The Privy Council addressed a letter to Mr. Recorder of London, Mr. Topcliffe, Nicholas Fuller, William Gerrard, and Mr. Altham, requiring them to examine strictly the two suspected persons, “and yf by those persuasions and other meanes you shall use you shall not be able to bring them to confesse the truthe of this horrible facte, then we require you to put them both or either of them to the manacles in Bridewell, that by compulsory meanes the truthe of this wicked murther may be discovered, and who were complices and privy to this confederacy and fact” (“Acts of the Privy Council,” New Series, xxviii. 187). The case is interesting as showing that torture was at this time used in ordinary criminal cases. All the dictionaries speak of manacles as instruments of restraint merely. In the present case they were evidently an instrument of torture. Its nature must have been well known to Shakespeare’s audiences, for in “The Tempest,” referred to the year 1610, Prospero says:—
“I’ll manacle thy neck and feet together”
(Act I., sc. 2).
From the Middlesex Sessions Rolls we learn that the murder was done on the night of November 12th. Richard Ainger the younger, Agnes, his wife, and Edward Ingram were tried for the crime. Richard and his wife pleaded Guilty, and were sentenced to be hanged. From Stow’s account it would appear that Richard alone was hanged. Ingram was found Not Guilty (Middlesex County Records, i. 241).

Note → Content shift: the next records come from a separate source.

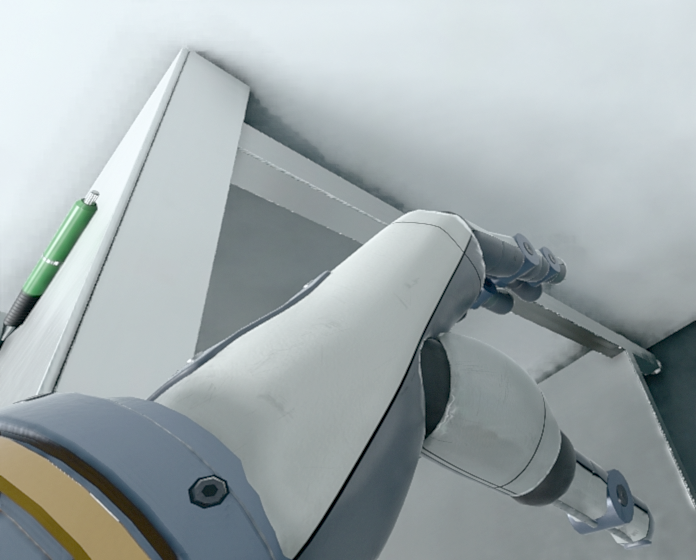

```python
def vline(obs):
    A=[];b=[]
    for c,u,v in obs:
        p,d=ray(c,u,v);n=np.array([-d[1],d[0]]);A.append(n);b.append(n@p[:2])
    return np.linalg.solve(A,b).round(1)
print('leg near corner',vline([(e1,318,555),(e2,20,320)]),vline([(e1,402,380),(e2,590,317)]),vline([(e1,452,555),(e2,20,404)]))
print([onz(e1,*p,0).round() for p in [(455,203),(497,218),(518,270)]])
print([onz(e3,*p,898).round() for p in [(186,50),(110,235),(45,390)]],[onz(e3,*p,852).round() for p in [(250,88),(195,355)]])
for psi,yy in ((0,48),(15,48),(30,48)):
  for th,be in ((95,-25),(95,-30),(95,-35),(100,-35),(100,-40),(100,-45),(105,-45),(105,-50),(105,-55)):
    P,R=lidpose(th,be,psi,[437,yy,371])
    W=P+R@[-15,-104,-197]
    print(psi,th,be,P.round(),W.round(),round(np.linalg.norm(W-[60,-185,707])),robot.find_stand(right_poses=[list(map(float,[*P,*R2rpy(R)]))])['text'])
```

1598. On the tenth of July, 19. persons for fellony were hanged at Tyborne, & one pressed to death at Newgate of London (Stow, p. 787).
1598. The ninth of November, Edward Squire, of Greenewich was arraigned at Westminster condemned of high Treason, and on the 13. drawne from the Tower to Tyborne, and there hanged, bowelled, and quartered (Stow, p. 787).
1601. After the capture of Essex—
On the 12th of February, Thomas Lea (a kinsman of Sir Henry Lea’s, who had wore the Honour of the Garter) told Sir Robert Crofts, Captain of a Man of War, that ’twould be a glorious Enterprize for six brave mettl’d Fellows to go to the Queen, and compel her to discharge Essex, Southampton, and the rest that were in Prison. He was a Man himself of great Assurance and Resolution, had Commanded a Company in Ireland, was very intimate with Tir-Oen, and an absolute Creature of the Earl of Essex’s. This did Crofts immediately discover to the Council; insomuch that Lea was sought for, and found in the dusk of the Evening about the door of the Q.’s Privy-Chamber. He seem’d very Thoughtful, was extreamly Pale, and in a great Sweat, and frequently ask’d, Whether her Majesty was ready to go to Supper? And, Whether the Council would be there? In this Posture he was seiz’d and Examin’d, the next day had his Trial, and by Crofts’s Evidence and his own Confession, condemn’d and carried away to Tyburn, where he own’d that he had been indeed a great Offender; but as to this Design, was very Innocent; and having moreover protested, that he had never entertain’d the least ill Thought against the Queen, he was there executed. And this, as the Times were, appear’d a very seasonable piece of Rigour.[182]
1601. The xxvii. of February, Marke Bakworth [Barkworth], and Thomas Filcoks [Roger Filcock], were drawne to Tyborne, and there hanged, & quartered, for comming into the Realme contrary to the statute. Also the same day, and in the same place, was hanged a Gentlewoman, called Mistris Anne Line, a widow, for relieuing a priest contrary to the same statute (Stow, p. 794).
The crime for which Mistress Line suffered was that, Mass having been said in her house, she assisted the priest in his escape.